もともとイラストやグッズ制作を行っていましたが、キャラクター表現の幅をさらに広げたいという思いからソフビ制作に興味を持つようになりました。
ソフビに惹かれた原点は、10代から20代の頃に夢中になった裏原宿カルチャーにあります。当時マイケル・ラウ氏が発表していたストリートウェアをテーマにしたフィギュアやソフビ作品に大きな衝撃を受けました。
その後、大人になってから本格的にソフビを集めるようになり、HUMAN ROBOTさんやTOUMAさんの作品に影響を受けました。また、ファッション性やアート性という観点ではemDASHさんやBRIDGE SHIP HOUSEさんの活動にも大きな刺激を受けています。
NFTプロジェクトの活動ではメタバース上でのイベント参加も多く、自身のキャラクターをボクセル作品や3Dアバターとして制作していました。
平面だったキャラクターが立体として存在し、自由に動き回る姿を見た時の感動は非常に大きく、「自分のキャラクターを現実世界にも存在させたい」という気持ちが強くなりました。その延長線上にソフビ制作があります。
また、「CHUNKY VINYL CLUB」を立ち上げたのは、自分の活動の方向性を明確にするためでもあります。今後はソフビ作家、そして将来的には原型師としての活動により集中したいと考えました。

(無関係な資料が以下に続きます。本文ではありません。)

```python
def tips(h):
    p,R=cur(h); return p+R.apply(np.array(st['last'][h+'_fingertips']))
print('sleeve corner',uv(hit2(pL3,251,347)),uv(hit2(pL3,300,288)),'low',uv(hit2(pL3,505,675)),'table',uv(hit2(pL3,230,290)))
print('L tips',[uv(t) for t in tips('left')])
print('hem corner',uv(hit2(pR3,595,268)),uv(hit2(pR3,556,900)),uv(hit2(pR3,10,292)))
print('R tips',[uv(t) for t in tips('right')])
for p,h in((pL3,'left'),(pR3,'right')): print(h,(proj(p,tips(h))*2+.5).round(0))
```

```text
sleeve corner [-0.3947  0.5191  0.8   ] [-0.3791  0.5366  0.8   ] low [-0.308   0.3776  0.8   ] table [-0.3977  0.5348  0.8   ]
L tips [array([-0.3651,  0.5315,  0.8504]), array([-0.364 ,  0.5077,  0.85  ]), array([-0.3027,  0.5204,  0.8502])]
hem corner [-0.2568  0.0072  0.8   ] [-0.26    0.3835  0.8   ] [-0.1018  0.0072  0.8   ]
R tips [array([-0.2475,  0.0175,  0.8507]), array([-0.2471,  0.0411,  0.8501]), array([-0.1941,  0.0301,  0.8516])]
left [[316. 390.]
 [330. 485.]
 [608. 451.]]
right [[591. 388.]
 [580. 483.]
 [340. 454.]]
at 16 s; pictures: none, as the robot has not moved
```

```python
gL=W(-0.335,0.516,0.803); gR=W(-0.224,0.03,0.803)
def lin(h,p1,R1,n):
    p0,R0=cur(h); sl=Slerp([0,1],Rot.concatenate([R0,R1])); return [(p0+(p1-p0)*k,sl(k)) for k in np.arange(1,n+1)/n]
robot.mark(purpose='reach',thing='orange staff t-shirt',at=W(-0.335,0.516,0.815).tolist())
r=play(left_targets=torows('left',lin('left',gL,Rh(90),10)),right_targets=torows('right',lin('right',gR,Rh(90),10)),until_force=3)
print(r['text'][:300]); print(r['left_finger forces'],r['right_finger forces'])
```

その決意表明の意味も込めて、ソフビレーベルとして「CHUNKY VINYL CLUB」をスタートしました。
「WEAR BEAR “OOTIE”」について
——誕生のきっかけを教えてください。
最初はファッションをテーマにしたオリジナルIPを作りたいと考
名前を考えている時に、「WEAR」と「BEAR」
OOTIEという名前は、「OOTD(Outfit Of The Day)」から生まれました。ただ、

——パーカー衣装やスケートボードをモチーフに取り入れられた理 由を教えてください。
ストリートカルチャー、
パーカーはソフビレーベル名でもある「CHUNKY」


——表情について。
ぜひ一度、OOTIEの顔をしばらく見つめてみてください。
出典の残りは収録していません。